The WGT624 v2 wireless router supports both the older RIP-1 and the newer RIP-2 protocols. 
Among other improvements, RIP-2 supports subnet and multicast protocols. RIP is not required 
for most home applications. 
IP Addresses and the Internet
Because TCP/IP networks are interconnected across the world, every machine on the Internet must 
have a unique address to make sure that transmitted data reaches the correct destination. Blocks of 
addresses are assigned to organizations by the Internet Assigned Numbers Authority (IANA). 
Individual users and small organizations may obtain their addresses either from the IANA or from 
an Internet service provider (ISP). You can contact IANA at www.iana.org.
The Internet Protocol (IP) uses a 32-bit address structure. The address is usually written in dot 
notation (also called dotted-decimal notation), in which each group of eight bits is written in 
decimal form, separated by decimal points.
For example, the following binary address: 
11000011  00100010  00001100  00000111 
is normally written as: 
195.34.12.7
The latter version is easier to remember and easier to enter into your computer.
In addition, the 32 bits of the address are subdivided into two parts. The first part of the address 
identifies the network, and the second part identifies the host node or station on the network. The 
dividing point may vary depending on the address range and the application.

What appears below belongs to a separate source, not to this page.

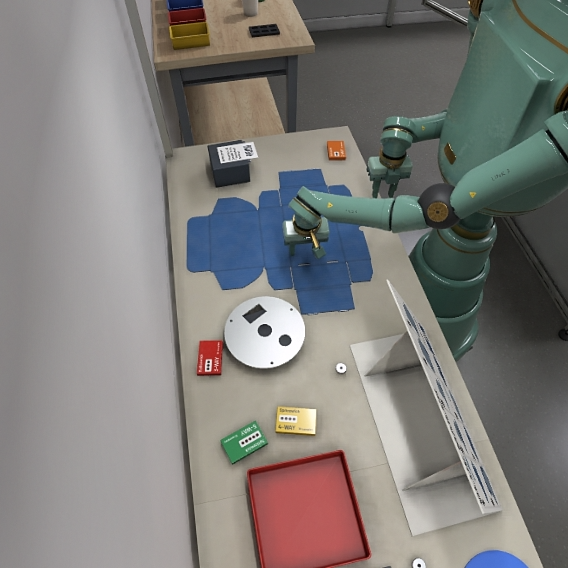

There are five standard classes of IP addresses. These address classes have different ways of 
determining the network and host sections of the address, allowing for different numbers of hosts 
on a network. Each address type begins with a unique bit pattern, which is used by the TCP/IP 
software to identify the address class. After the address class has been determined, the software 
can correctly identify the host section of the address. The follow figure shows the three main 
address classes, including network and host sections of the address for each address type.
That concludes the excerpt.